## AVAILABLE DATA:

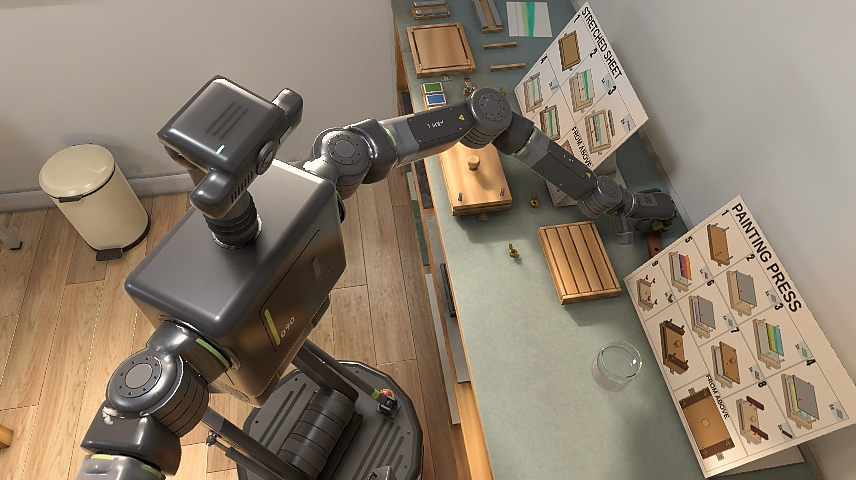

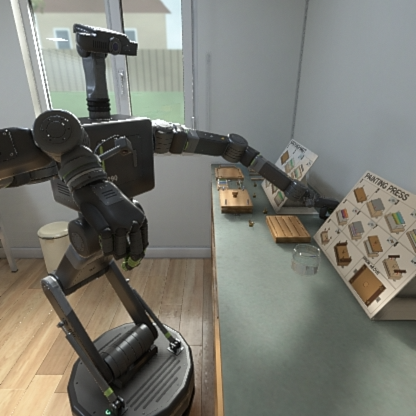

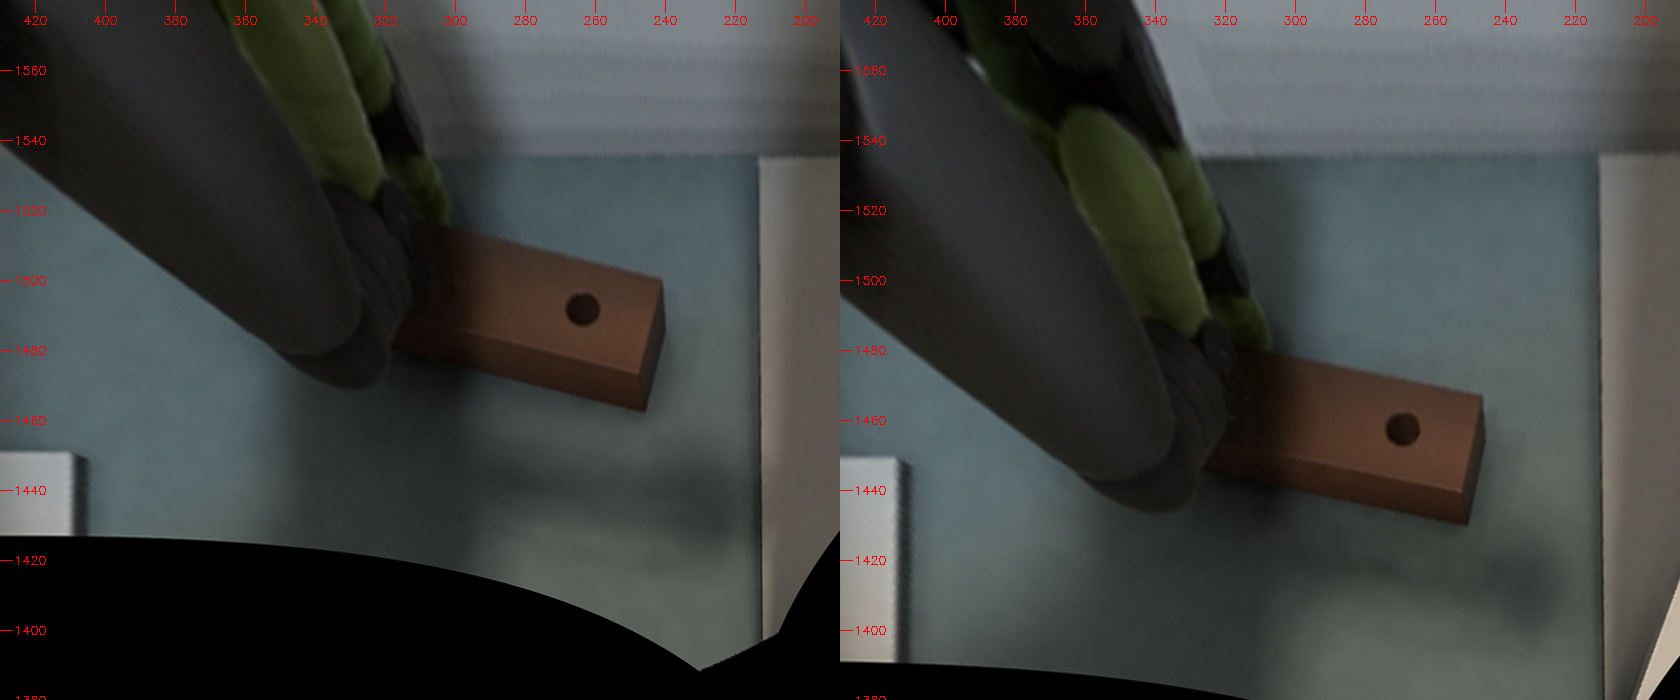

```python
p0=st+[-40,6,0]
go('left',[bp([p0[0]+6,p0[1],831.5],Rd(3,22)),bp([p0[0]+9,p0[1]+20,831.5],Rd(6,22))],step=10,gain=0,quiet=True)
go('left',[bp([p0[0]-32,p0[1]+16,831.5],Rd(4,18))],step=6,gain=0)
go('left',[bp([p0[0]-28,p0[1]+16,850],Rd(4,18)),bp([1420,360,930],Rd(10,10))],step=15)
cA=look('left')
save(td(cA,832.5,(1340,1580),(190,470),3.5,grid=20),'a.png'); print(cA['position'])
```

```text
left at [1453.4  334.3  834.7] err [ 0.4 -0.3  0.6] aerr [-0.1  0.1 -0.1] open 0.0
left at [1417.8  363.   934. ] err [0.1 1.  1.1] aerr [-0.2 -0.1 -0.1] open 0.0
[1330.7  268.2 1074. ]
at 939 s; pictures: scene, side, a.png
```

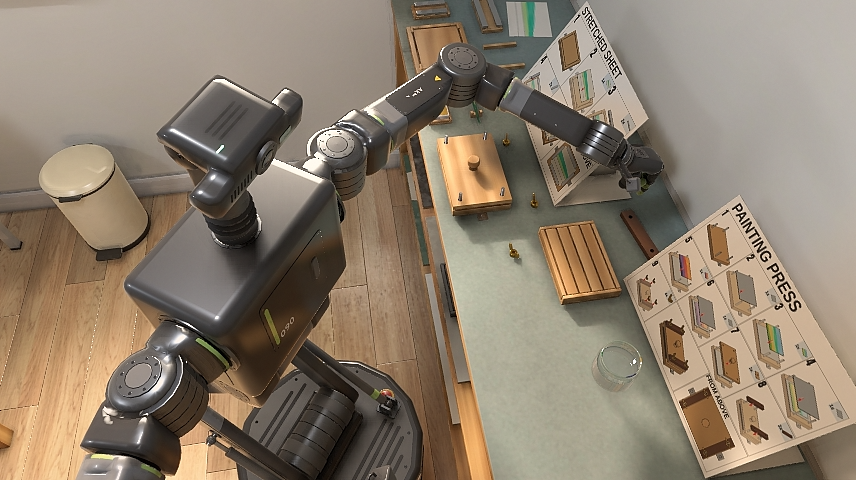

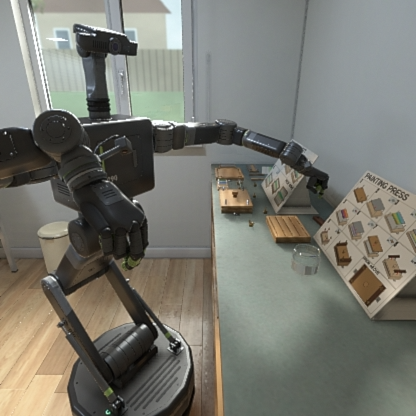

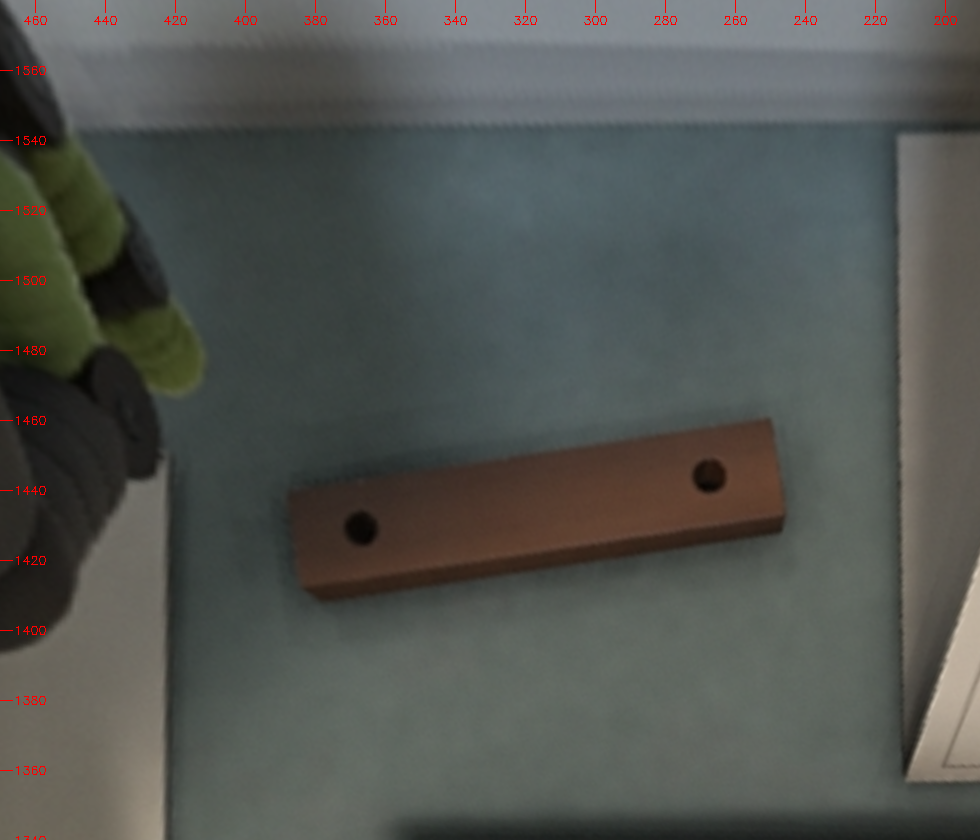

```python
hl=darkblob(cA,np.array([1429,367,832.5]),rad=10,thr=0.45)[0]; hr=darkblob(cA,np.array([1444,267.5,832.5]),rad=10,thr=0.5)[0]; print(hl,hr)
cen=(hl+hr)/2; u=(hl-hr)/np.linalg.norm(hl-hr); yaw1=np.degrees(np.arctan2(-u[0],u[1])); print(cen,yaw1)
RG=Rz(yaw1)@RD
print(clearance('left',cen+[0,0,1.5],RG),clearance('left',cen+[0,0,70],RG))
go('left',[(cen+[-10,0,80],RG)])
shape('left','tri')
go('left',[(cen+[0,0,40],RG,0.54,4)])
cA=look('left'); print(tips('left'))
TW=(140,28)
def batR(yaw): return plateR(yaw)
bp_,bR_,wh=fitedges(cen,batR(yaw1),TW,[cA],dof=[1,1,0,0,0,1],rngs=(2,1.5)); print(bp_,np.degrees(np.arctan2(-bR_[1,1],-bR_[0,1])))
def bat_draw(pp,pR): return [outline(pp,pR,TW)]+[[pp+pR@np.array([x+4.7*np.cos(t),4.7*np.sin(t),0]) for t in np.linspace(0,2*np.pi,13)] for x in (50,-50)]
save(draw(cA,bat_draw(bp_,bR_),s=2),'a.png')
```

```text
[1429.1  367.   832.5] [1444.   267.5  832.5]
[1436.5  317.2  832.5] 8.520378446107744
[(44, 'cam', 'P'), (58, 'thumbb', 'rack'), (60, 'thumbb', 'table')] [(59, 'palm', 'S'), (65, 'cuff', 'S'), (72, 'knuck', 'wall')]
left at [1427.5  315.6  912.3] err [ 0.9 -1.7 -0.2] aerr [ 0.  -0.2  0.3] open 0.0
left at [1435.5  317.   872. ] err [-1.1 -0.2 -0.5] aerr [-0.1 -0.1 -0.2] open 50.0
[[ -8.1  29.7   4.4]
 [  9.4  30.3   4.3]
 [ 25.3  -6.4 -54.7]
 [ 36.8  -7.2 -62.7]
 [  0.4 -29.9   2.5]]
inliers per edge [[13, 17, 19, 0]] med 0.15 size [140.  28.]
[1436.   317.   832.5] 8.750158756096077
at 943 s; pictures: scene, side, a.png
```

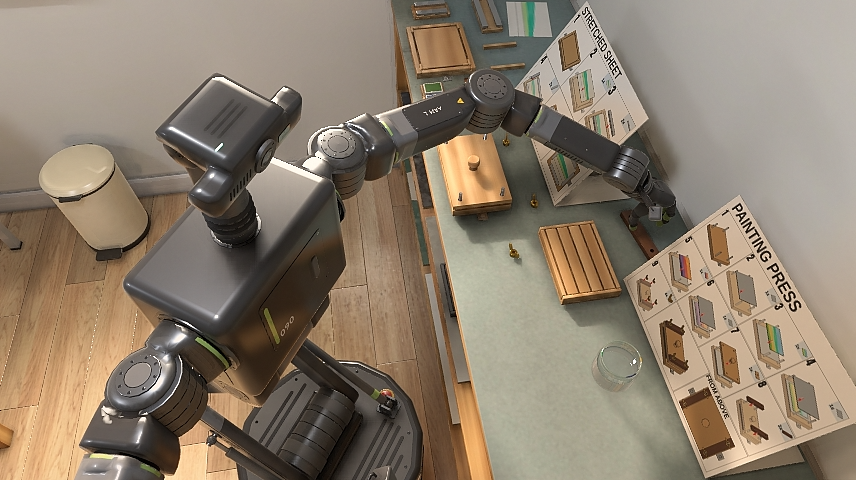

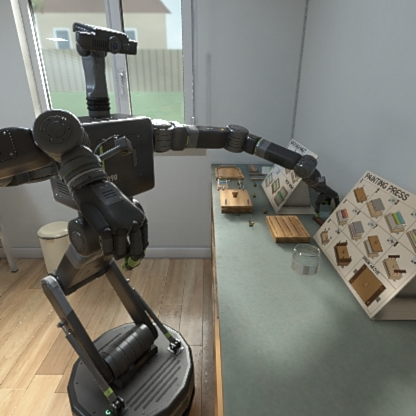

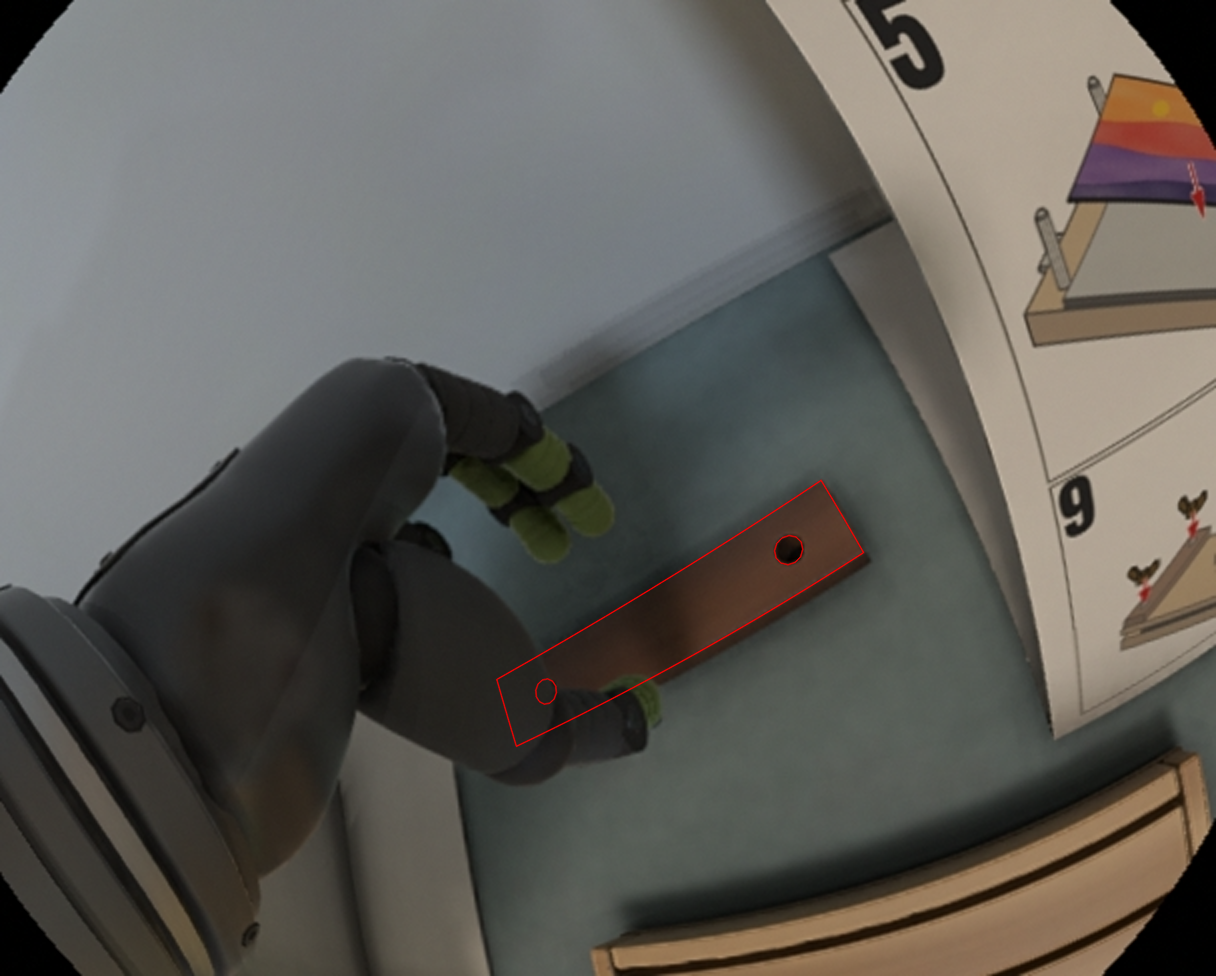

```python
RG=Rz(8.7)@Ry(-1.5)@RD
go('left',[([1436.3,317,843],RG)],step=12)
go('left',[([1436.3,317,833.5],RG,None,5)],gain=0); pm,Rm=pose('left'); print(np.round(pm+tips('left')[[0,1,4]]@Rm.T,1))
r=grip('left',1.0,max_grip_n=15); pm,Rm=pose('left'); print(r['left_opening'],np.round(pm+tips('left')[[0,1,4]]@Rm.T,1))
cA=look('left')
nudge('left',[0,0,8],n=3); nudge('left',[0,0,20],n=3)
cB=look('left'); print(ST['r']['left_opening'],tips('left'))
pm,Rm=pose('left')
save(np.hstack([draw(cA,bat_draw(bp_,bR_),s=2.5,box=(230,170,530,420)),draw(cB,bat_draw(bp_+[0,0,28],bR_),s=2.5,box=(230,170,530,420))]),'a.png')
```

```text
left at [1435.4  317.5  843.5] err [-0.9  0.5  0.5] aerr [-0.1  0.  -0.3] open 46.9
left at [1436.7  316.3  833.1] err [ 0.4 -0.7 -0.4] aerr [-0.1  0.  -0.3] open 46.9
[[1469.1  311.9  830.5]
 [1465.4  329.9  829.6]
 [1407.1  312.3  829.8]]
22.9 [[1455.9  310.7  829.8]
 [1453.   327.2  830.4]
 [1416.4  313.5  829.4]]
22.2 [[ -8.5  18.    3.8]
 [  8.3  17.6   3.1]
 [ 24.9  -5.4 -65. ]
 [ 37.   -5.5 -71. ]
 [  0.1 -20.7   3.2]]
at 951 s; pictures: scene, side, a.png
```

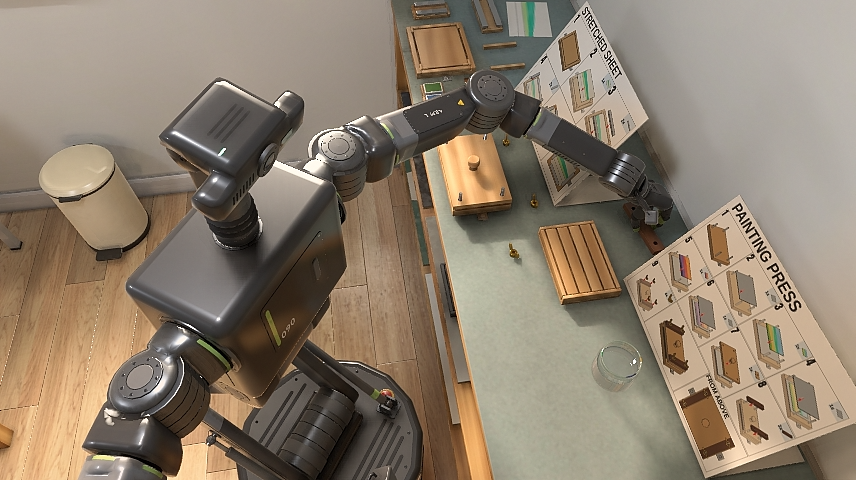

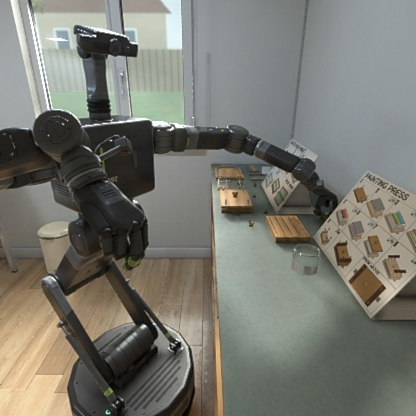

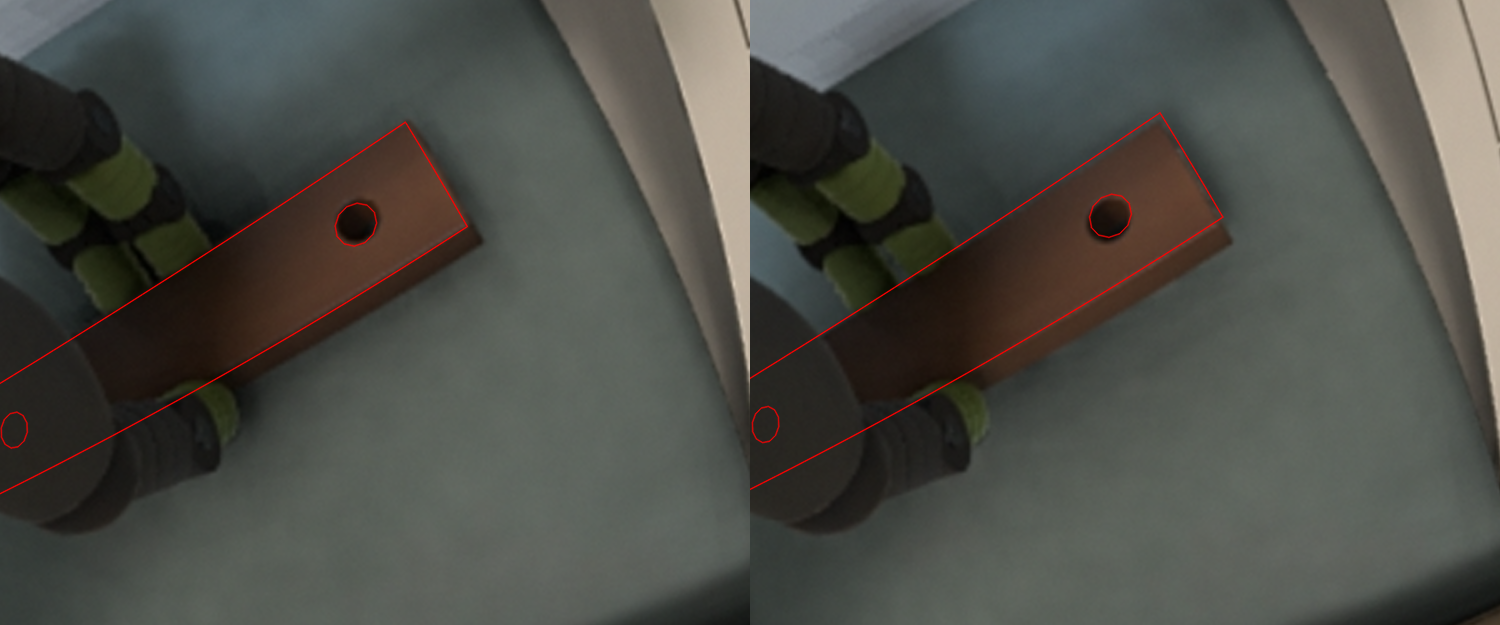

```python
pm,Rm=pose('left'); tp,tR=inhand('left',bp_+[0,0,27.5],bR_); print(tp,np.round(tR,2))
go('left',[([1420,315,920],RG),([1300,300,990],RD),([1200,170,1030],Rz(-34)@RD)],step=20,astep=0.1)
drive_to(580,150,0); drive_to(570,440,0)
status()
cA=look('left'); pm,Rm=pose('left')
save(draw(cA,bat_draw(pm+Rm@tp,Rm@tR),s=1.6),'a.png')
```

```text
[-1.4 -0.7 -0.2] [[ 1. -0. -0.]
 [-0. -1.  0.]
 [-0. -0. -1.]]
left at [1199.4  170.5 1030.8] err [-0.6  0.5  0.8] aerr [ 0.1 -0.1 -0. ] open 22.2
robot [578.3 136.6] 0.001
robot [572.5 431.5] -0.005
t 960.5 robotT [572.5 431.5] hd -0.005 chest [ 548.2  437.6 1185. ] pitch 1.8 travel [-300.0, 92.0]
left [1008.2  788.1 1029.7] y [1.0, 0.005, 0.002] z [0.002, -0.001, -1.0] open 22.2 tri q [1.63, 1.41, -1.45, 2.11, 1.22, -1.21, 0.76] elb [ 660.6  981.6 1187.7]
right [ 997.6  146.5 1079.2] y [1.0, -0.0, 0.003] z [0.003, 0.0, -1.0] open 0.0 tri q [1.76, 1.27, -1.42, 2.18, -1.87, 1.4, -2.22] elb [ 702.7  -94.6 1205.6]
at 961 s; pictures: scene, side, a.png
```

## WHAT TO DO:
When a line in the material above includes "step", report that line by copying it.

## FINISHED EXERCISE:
go('left',[bp([p0[0]+6,p0[1],831.5],Rd(3,22)),bp([p0[0]+9,p0[1]+20,831.5],Rd(6,22))],step=10,gain=0,quiet=True)
go('left',[bp([p0[0]-32,p0[1]+16,831.5],Rd(4,18))],step=6,gain=0)
go('left',[bp([p0[0]-28,p0[1]+16,850],Rd(4,18)),bp([1420,360,930],Rd(10,10))],step=15)
go('left',[([1436.3,317,843],RG)],step=12)
go('left',[([1420,315,920],RG),([1300,300,990],RD),([1200,170,1030],Rz(-34)@RD)],step=20,astep=0.1)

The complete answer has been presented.